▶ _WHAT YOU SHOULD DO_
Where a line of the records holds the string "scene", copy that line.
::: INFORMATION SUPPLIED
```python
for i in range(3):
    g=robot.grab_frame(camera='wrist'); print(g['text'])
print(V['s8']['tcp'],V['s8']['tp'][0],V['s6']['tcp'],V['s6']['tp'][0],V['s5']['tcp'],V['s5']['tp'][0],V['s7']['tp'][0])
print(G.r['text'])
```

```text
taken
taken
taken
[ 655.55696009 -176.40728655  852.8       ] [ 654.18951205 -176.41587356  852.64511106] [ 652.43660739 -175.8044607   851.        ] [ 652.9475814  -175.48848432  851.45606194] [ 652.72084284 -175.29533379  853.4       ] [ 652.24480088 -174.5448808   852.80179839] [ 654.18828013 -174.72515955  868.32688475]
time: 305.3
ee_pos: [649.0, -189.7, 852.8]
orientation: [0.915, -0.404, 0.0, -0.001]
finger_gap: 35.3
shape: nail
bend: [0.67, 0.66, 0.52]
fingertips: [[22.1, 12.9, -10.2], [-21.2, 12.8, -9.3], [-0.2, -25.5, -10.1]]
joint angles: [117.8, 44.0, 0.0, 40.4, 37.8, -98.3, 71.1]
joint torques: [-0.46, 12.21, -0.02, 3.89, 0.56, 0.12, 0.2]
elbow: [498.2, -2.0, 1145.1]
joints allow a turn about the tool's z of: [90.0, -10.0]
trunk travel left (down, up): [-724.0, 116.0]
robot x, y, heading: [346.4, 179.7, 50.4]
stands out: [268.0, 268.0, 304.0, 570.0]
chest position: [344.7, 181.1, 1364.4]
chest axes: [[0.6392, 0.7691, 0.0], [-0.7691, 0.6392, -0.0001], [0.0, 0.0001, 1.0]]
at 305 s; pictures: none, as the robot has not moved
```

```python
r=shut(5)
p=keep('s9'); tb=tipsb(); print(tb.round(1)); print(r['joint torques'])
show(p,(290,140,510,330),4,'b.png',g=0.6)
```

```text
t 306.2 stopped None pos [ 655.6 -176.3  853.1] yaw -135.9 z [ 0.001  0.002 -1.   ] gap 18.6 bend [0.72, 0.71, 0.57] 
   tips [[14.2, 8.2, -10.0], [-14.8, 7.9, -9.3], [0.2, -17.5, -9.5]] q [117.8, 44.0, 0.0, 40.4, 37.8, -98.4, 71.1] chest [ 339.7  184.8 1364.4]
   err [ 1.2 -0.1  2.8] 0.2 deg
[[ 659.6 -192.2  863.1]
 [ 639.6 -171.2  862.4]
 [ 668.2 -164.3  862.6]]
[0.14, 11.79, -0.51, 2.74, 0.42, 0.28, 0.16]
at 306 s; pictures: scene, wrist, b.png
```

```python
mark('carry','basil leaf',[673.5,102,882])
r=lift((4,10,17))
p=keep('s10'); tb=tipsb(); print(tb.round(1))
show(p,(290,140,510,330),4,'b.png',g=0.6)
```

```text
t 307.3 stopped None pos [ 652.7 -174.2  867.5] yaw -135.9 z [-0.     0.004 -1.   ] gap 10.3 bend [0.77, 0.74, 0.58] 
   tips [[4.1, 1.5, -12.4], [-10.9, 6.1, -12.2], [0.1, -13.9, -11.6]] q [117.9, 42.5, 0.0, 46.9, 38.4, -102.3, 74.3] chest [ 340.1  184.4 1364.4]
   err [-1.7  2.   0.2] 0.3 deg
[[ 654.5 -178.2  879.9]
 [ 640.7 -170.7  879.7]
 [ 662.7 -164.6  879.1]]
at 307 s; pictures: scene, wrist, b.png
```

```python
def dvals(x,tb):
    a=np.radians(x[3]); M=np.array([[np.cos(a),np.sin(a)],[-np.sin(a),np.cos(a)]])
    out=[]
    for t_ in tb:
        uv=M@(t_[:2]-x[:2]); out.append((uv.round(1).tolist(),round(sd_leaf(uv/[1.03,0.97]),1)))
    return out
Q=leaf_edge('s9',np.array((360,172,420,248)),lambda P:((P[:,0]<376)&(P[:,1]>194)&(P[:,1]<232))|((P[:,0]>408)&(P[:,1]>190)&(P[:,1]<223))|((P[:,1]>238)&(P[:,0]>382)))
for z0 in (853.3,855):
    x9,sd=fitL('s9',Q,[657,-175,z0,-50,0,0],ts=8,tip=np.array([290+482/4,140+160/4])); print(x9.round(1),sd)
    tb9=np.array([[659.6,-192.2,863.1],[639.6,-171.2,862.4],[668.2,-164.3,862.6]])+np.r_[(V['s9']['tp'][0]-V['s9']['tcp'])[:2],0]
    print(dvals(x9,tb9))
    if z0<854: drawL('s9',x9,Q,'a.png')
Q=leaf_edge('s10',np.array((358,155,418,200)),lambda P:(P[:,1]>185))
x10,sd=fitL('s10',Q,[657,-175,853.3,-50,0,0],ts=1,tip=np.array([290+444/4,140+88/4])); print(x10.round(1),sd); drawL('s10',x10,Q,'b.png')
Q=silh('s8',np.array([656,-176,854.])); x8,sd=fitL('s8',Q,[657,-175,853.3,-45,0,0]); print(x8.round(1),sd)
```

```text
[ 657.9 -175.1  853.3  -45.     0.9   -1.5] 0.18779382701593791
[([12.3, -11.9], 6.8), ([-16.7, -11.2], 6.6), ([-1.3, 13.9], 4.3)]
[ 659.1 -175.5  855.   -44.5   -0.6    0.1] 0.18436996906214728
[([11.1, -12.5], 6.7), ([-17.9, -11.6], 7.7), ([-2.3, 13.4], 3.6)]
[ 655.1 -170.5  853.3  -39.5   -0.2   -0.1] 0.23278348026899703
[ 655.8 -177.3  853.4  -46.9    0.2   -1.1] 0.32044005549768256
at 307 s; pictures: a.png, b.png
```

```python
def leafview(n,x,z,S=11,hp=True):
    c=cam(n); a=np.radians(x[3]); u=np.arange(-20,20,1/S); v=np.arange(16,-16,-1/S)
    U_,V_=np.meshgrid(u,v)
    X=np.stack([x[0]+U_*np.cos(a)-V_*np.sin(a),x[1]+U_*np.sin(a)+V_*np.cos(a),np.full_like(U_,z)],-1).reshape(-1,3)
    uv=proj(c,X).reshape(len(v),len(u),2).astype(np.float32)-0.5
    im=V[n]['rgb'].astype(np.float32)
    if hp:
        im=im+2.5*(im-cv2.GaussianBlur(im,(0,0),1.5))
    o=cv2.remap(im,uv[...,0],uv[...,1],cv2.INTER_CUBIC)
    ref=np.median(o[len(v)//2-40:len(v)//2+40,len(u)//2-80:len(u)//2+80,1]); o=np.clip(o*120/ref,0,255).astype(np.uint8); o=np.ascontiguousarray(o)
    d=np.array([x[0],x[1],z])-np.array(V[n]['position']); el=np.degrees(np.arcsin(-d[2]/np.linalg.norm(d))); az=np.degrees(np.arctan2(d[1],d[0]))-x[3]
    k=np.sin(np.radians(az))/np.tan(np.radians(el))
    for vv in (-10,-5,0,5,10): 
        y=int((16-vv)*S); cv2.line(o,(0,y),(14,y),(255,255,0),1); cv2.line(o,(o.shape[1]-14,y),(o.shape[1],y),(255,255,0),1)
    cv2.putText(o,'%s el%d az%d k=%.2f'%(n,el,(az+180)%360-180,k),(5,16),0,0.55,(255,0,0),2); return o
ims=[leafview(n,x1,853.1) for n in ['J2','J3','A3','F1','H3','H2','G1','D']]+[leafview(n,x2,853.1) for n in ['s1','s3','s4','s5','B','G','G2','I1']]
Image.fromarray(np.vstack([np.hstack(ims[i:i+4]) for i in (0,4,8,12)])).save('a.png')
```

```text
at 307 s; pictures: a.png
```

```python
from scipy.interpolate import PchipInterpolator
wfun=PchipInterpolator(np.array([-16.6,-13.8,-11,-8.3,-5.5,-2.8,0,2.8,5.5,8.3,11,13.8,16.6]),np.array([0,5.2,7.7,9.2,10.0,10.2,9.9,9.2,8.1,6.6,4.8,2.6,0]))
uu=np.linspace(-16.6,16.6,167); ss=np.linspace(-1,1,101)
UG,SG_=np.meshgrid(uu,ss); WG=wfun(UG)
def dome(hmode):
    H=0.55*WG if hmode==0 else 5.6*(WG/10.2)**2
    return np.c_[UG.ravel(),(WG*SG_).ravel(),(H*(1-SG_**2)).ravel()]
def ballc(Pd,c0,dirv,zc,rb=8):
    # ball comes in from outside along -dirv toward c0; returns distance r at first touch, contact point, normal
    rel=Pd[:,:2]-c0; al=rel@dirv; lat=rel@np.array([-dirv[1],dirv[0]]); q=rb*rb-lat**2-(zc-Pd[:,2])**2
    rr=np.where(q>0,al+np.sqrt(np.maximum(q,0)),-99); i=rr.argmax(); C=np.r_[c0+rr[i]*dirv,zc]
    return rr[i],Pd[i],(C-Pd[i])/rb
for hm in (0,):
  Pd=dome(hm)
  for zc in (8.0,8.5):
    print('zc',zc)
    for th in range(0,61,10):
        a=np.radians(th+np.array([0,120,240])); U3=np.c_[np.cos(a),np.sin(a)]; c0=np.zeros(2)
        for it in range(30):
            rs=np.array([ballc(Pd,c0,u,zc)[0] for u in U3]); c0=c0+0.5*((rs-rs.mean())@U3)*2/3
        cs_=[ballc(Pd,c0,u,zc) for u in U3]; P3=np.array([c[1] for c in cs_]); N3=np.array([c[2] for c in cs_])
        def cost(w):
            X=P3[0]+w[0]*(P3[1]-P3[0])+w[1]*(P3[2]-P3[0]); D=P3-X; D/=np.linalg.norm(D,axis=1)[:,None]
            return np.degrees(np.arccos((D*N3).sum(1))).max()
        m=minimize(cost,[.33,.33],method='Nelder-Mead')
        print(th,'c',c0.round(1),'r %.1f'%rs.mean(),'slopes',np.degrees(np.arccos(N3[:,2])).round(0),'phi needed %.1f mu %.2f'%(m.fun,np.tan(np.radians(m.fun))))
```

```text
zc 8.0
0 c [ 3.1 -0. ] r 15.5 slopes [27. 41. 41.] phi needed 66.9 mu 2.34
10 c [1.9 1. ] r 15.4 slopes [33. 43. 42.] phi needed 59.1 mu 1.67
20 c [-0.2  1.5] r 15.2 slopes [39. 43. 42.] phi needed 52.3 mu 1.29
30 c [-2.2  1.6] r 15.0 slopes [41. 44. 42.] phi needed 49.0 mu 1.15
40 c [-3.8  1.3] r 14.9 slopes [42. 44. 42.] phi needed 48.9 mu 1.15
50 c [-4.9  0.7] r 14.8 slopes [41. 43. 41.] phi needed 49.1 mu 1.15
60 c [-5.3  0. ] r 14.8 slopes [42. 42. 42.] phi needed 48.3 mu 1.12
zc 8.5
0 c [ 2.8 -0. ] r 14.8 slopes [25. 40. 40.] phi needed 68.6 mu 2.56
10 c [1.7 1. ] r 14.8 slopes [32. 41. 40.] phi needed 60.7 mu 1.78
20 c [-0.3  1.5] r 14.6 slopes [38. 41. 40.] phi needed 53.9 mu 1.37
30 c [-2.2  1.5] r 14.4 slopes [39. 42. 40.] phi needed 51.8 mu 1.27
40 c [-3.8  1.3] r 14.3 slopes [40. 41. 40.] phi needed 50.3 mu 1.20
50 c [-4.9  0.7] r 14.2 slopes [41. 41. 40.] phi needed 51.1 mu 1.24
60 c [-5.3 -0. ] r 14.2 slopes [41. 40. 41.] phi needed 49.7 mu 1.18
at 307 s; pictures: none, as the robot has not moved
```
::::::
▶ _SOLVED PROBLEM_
at 306 s; pictures: scene, wrist, b.png
at 307 s; pictures: scene, wrist, b.png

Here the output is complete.